Create scripts/query.ts to embed a query, fetch the top-N chunks, and print them:

/* scripts/query.ts */
import 'dotenv/config';
import { Pool } from 'pg';
import { openai } from '@ai-sdk/openai';
import { embed } from 'ai';

const pool = new Pool({ connectionString: process.env.DATABASE_URL });
const TOP_N = 5; // number of chunks to retrieve

async function query(query: string) {
  console.log(`Embedding query: "${query}"`);
  const { embedding: qVec } = await embed({
    model: openai.embedding('text-embedding-3-small'),
    value: query,
  });
  const qVecString = `[${qVec.join(',')}]`;

  console.log(`Fetching top ${TOP_N} similar chunks from database...`);
  const { rows } = await pool.query<{ content: string; source: string; score: number; }>(
    `SELECT content, source,
            1 - (embedding <=> $1) AS score
       FROM content_chunks
   ORDER BY embedding <=> $1
      LIMIT $2`,
    [qVecString, TOP_N]
  );

  console.log('Results:');
  rows.forEach((row, i) => {
    console.log(`
#${i + 1} (score: ${row.score.toFixed(3)}, source: ${row.source})`);
    console.log(row.content);
  });

  await pool.end();
}

(async () => {
  try {
    await query('How can I change my billing information?');
  } catch (err) {
    console.error('Error testing retrieval:', err);
  }
})();

Run the query script

npx tsx scripts/query.ts
Output:
Embedding query: "How can I change my billing information?"
Fetching top 5 similar chunks from database...
Results:
#1 (score: 0.774, source: data.txt)
How do I update my billing information?
Navigate to Billing → Payment Methods and click “Edit” next to your stored card.

#2 (score: 0.512, source: data.txt)
How do I change my account password?
Go to Profile → Security, enter your current password, then choose a new one.

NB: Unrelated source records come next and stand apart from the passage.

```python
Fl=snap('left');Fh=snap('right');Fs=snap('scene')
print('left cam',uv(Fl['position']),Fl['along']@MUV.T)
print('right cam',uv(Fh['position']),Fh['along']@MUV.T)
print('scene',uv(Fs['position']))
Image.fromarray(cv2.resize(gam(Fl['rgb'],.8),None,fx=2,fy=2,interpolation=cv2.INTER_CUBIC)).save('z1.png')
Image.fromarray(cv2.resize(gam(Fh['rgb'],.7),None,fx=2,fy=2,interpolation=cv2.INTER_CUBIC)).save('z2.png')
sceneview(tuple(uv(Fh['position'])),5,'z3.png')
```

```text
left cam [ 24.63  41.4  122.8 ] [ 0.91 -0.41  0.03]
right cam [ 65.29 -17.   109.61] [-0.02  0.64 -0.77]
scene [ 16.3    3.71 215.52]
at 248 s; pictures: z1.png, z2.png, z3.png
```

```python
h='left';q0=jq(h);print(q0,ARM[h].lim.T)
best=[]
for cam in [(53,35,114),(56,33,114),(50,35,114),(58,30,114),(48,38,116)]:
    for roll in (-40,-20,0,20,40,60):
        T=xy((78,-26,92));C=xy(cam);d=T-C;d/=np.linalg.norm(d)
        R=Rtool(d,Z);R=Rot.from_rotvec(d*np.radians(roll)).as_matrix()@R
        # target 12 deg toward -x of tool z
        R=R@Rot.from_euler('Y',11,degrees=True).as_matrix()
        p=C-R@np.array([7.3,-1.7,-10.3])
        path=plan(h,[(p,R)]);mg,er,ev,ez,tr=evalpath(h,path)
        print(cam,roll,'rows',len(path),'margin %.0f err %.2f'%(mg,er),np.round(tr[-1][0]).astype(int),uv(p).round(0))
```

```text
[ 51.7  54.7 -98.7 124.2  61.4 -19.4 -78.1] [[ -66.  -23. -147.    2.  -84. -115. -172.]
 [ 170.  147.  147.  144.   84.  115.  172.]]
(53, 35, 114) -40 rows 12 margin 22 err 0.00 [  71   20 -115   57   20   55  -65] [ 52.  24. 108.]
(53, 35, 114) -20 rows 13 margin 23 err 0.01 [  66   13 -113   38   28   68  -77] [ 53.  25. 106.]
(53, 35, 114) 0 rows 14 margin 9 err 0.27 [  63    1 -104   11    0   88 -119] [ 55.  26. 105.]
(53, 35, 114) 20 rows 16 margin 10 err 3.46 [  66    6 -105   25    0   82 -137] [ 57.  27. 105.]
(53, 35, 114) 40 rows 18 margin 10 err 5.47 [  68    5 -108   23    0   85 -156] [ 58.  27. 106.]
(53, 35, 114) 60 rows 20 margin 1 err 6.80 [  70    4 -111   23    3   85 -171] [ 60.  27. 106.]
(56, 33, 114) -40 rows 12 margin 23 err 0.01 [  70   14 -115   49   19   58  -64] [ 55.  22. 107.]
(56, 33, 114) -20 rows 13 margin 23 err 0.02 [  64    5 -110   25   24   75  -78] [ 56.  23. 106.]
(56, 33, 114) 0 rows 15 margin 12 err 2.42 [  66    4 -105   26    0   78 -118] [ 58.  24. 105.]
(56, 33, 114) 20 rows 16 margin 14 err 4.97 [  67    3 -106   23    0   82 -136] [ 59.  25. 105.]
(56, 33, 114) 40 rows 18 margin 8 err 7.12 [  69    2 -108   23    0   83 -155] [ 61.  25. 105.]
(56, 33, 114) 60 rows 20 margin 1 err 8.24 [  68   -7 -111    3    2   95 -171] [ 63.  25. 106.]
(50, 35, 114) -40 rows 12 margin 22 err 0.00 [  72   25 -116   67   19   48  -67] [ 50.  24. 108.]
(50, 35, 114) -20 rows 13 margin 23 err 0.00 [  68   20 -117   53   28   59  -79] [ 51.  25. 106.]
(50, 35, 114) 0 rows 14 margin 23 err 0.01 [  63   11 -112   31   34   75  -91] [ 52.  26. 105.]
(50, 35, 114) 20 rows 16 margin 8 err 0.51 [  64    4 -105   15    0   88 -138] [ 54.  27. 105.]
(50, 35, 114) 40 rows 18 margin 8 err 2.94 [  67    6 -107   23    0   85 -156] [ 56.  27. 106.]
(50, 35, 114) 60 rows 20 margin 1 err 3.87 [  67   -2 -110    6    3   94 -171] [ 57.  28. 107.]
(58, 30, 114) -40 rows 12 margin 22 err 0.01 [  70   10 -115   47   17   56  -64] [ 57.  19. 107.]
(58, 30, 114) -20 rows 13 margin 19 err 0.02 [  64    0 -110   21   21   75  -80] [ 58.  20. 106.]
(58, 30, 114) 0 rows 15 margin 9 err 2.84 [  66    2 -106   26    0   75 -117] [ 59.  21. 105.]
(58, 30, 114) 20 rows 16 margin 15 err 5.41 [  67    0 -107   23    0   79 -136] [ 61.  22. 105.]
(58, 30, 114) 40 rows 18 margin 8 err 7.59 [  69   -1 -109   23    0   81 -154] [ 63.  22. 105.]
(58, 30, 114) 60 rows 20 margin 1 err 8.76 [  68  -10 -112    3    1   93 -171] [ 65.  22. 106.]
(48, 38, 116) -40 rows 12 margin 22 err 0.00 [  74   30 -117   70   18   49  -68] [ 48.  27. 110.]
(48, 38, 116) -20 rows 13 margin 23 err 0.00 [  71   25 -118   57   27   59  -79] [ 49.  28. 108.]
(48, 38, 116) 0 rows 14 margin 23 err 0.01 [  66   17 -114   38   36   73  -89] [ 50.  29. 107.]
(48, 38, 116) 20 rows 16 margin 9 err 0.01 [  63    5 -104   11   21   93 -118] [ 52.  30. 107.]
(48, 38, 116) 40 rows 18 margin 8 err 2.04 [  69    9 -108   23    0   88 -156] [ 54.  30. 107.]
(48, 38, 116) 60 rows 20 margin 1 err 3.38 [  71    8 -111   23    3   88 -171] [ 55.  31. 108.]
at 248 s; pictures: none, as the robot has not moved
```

#3 (score: 0.417, source: data.txt)
How do I delete my account?
Please contact support to request account deletion; it cannot be undone.

🔎 score reflects cosine similarity: 1.0 is a perfect match; closer to 0 = less similar.

Conclusion

At this point, we’ve built a vector search backend: scaffolded a Next.js project, spun up Postgres with pgvector, created a schema optimized for similarity search, and built a TypeScript pipeline to embed and store content. We validated our setup with real cosine-similarity queries. In Part 3, we’ll build a user-friendly chatbot interface powered by GPT-4 and streaming responses using the ai SDK.